Depois de eliminar os maus porta estandartes que têm prejudicado a imagem do partido, e de apresentar novas faces perante a América, o Partido Republicano irá necessitar de adequar a sua mensagem aos novos tempos. Penso que aqui concordo com o que tem dito o governador da Louisiana, que tem defendido que o GOP não precisa de moderar-se, precisa sobretudo de modernizar-se. E isto implicará necessariamente alguns ajustes ao que têm defendido no passado recente. O Partido Republicano precisa urgentemente de deixar de ser visto como o partido dos ricos. Neste actual debate sobre a redução do défice, o GOP tem aparecido aos olhos dos americanos na defesa incessante do não aumento de impostos para os ricos, enquanto os democratas têm enfatizado a manutenção dos cortes fiscais para a classe média. Isto resume bem os problemas do partido nesta matéria. Como defender baixos impostos para todos e não entrincheirar-se na posição de defesa dos ricos? Talvez passe por deixar expirar os Bush Tax Cuts para os que ganham acima dos 250 mil dólares, como Obama pretende, forçando o corte na despesa que sempre têm defendido. É preciso flexibilidade na defesa de posições, fazendo jus à máxima de Reagan, que numa negociação deve-se obter o máximo de dividendos, sabendo-se que nunca se consegue tudo. Mais, estando o GOP na oposição, será aceitável que tal suceda. 

 

Nas questões sociais, o GOP não precisa de moderar a sua oposição ao aborto.
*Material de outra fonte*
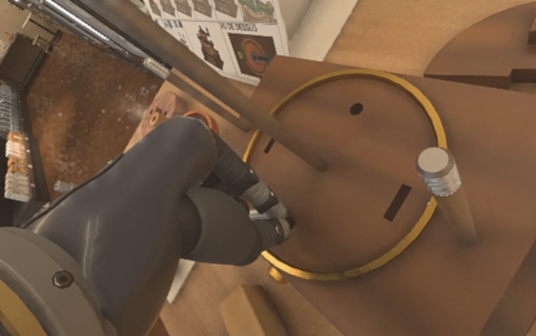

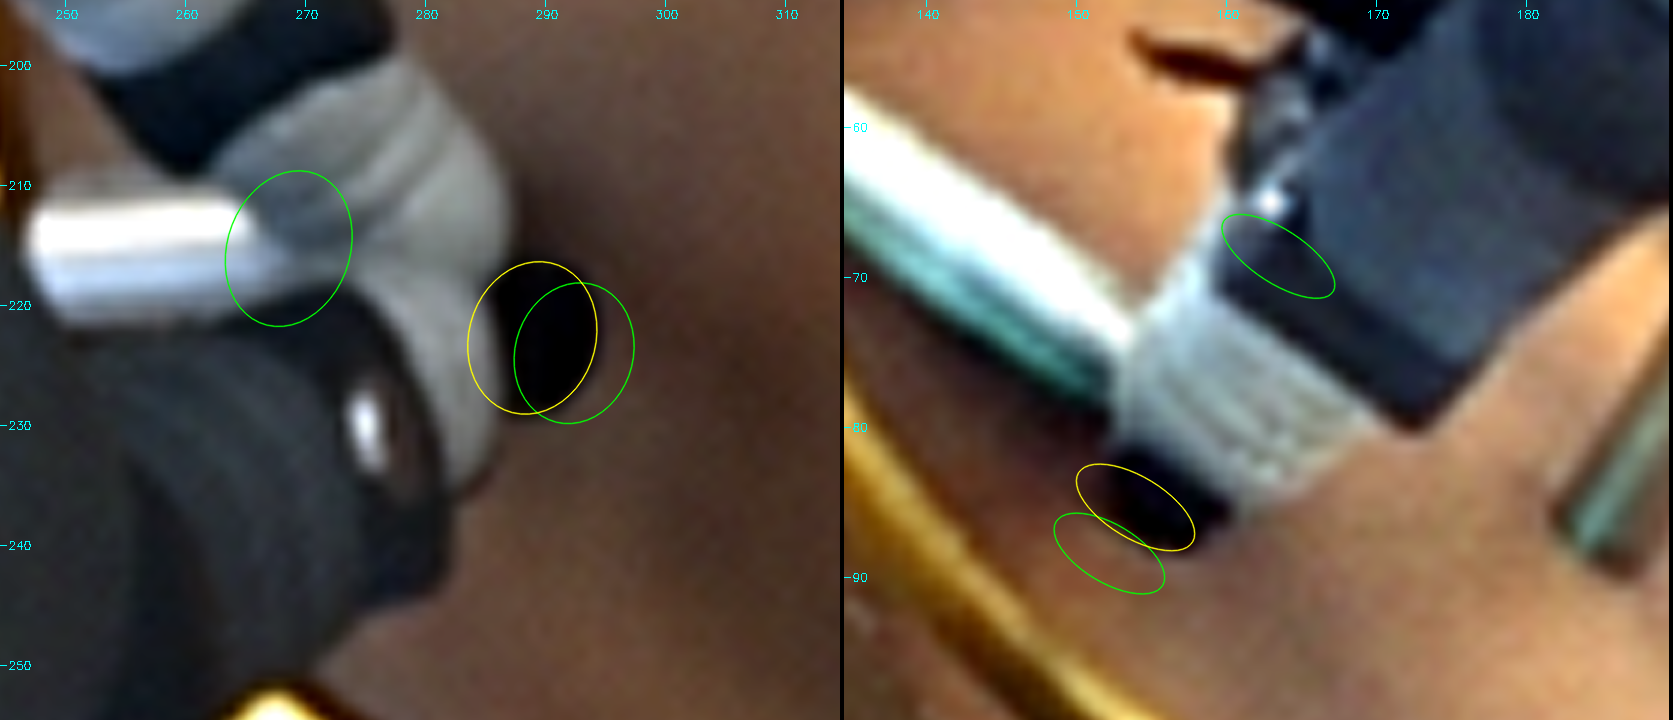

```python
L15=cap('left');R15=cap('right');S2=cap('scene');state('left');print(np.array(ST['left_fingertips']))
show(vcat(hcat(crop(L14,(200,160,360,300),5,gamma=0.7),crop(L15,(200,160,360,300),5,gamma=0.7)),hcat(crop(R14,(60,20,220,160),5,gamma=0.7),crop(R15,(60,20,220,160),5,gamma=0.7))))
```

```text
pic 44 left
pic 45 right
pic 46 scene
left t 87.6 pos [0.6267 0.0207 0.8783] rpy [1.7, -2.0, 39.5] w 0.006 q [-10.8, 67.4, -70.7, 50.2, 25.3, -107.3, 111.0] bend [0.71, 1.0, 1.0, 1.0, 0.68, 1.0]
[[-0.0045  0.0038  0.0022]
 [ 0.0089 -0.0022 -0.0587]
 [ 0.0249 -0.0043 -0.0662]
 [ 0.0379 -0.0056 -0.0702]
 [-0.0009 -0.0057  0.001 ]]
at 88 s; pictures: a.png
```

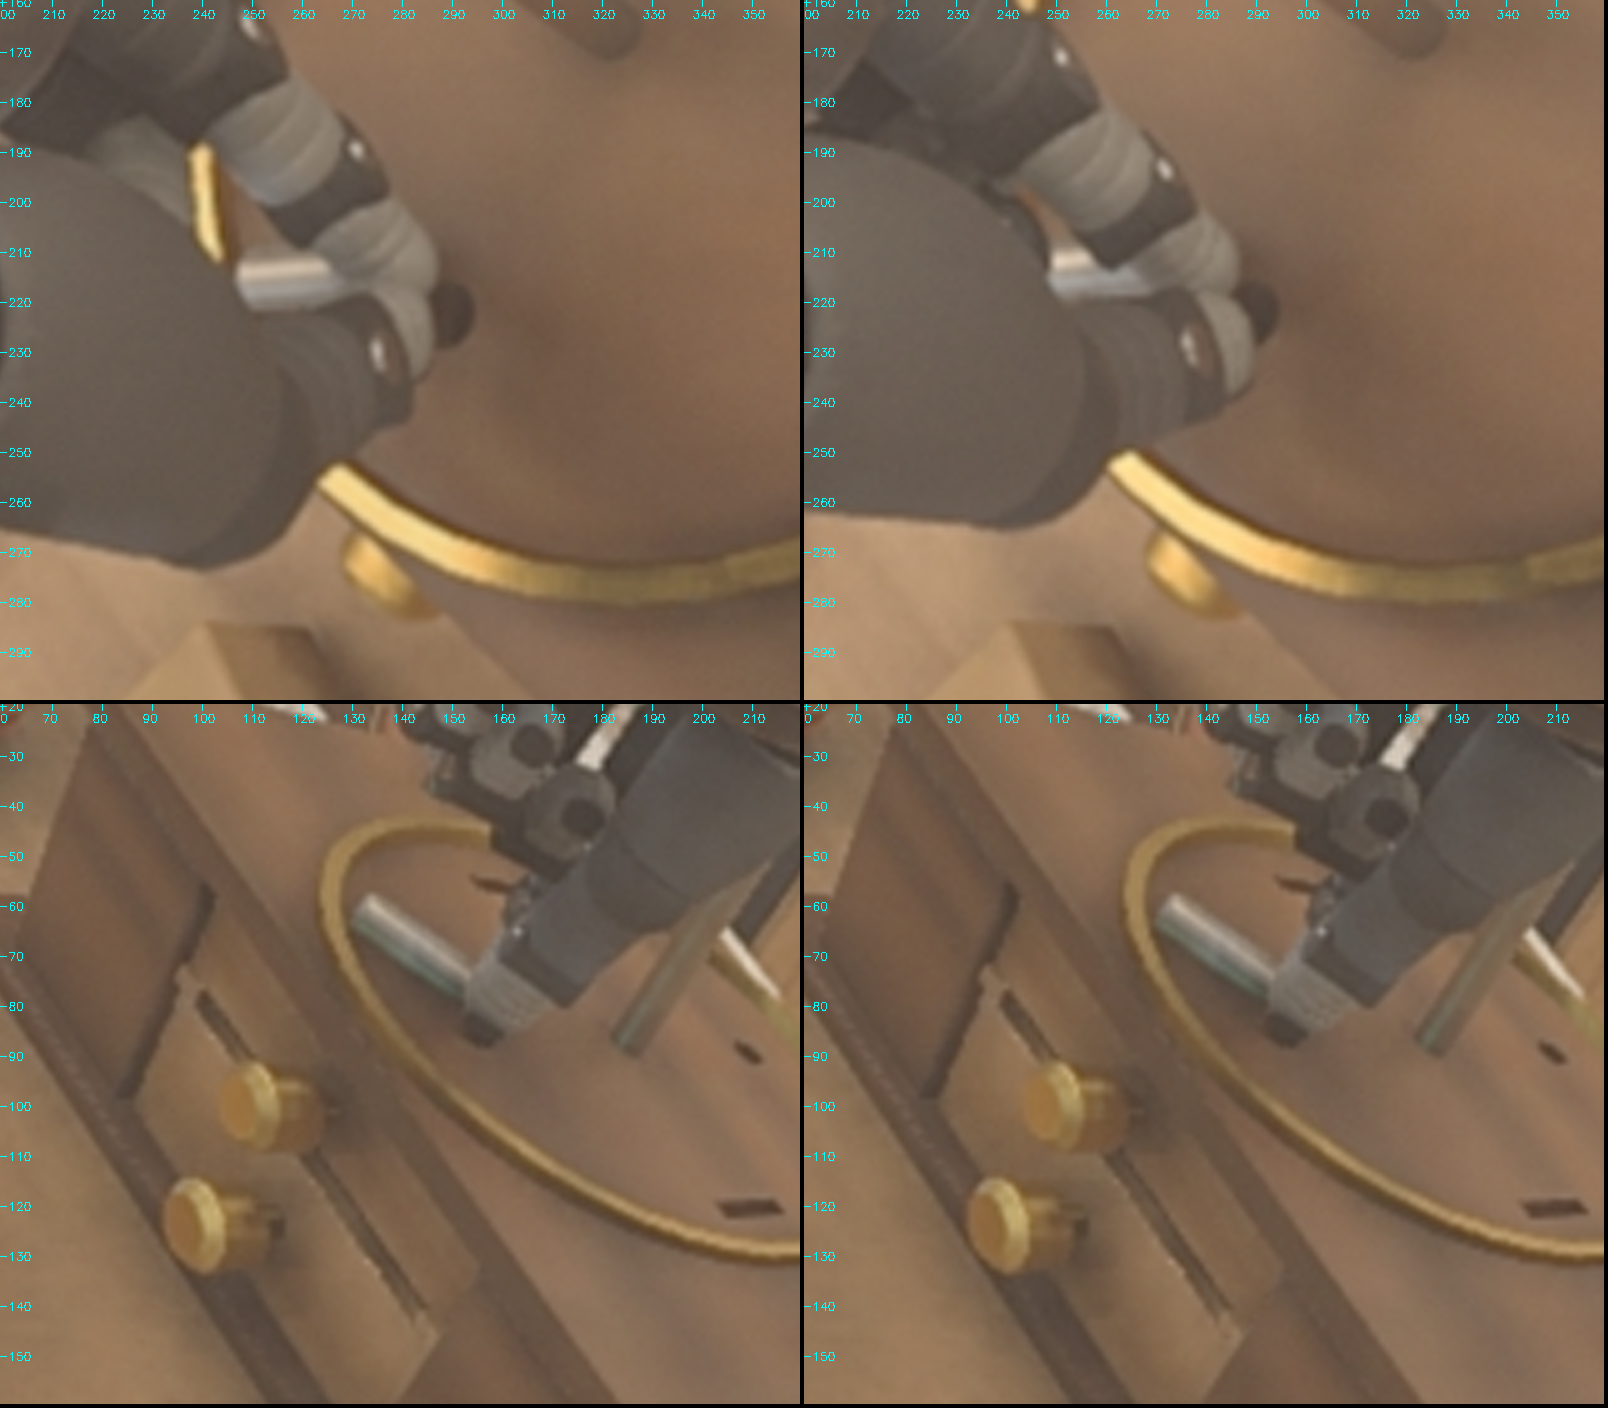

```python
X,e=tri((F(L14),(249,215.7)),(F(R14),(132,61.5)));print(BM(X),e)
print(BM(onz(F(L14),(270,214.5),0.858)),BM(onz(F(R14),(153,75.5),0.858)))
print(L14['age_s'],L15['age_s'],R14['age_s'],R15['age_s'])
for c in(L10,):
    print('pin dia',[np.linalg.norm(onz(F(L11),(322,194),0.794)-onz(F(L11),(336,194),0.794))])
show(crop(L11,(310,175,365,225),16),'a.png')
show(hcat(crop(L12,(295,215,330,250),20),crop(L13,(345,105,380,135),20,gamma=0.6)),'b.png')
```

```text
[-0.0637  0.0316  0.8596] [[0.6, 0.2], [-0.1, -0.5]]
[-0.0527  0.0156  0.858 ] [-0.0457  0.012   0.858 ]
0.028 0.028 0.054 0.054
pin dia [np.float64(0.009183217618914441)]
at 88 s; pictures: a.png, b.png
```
Nunca como agora houve tantos pro-life nos Estados Unidos, pelo menos nas últimas décadas. Mas isso não implica deixar que a defesa desta posição esteja a cargo de extremistas como Todd Akin ou Richard Mourdock. Se o GOP for inteligente nesta matéria, ganhará certamente apoio no eleitorado tradicionalmente moderado. Por outro lado, e numa questão da moda, o casamento homossexual, também não considero que deva haver uma mudança abrupta. Não se devem mudar de convicções por motivos eleitorais, mas é preciso que o GOP deixe que o debate cresça também entre o partido, e que posições minoritárias não sejam tratadas como aberrantes. A Big Tent que Reagan sempre defendeu também deve incluir estes temas. Em relação à imigração, deve ser dado espaço a vozes como John McCain, Marco Rubio, Jeb Bush ou Susana Martinez, que defendem uma abordagem compreensiva ao tema. Há 12 milhões de ilegais a residir nos Estados Unidos e o GOP deverá ser tolerante para aceitar uma reforma da imigração que permita que os imigrantes que trabalhem e que contribuem para o desenvolvimento do país, alcancem um estatuto de legalidade. Na década de 80 Reagan fez o mesmo. 

 

Por fim, o GOP precisa de ter um discurso virado para as novas gerações. A questão da liberdade na Internet, que tem vindo a ser debatida nos Estados Unidos, pode ser uma grande bandeira para os republicanos, já que o Partido Democrata é está sob influência dos círculos liberais de Hollywood e da indústria de conteúdos. Este ano já vimos os republicanos no congresso a assumir esta bandeira, mas será necessário fazer mais. Reagan foi o último republicano a vencer no voto jovem, com a sua mensagem optimista e crente no futuro do país. O fiscal conservativism é cada vez mais popular entre os jovens, e terá que ser por aqui que os republicanos terão de atacar. 

 

A modernização que Bobby Jindal defendeu também passará por modernizar as técnicas eleitorais do partido. Como vimos nestas eleições, o famoso ground game de Obama permitiu-lhe vencer as eleições, pois no terreno a máquina democrata, assente sobretudo nos contactos pessoais e nas novas tecnologias, foi extremamente eficaz. O GOP tem alguns profissionais das novas tecnologias brilhantes, mas necessita de lhes dar voz e liberdade, que foi o que Obama e os democratas fizeram nestes dois últimos ciclos eleitorais. Basta ler os relatos sobre esta última campanha de Obama e de Romney para verificar isso. 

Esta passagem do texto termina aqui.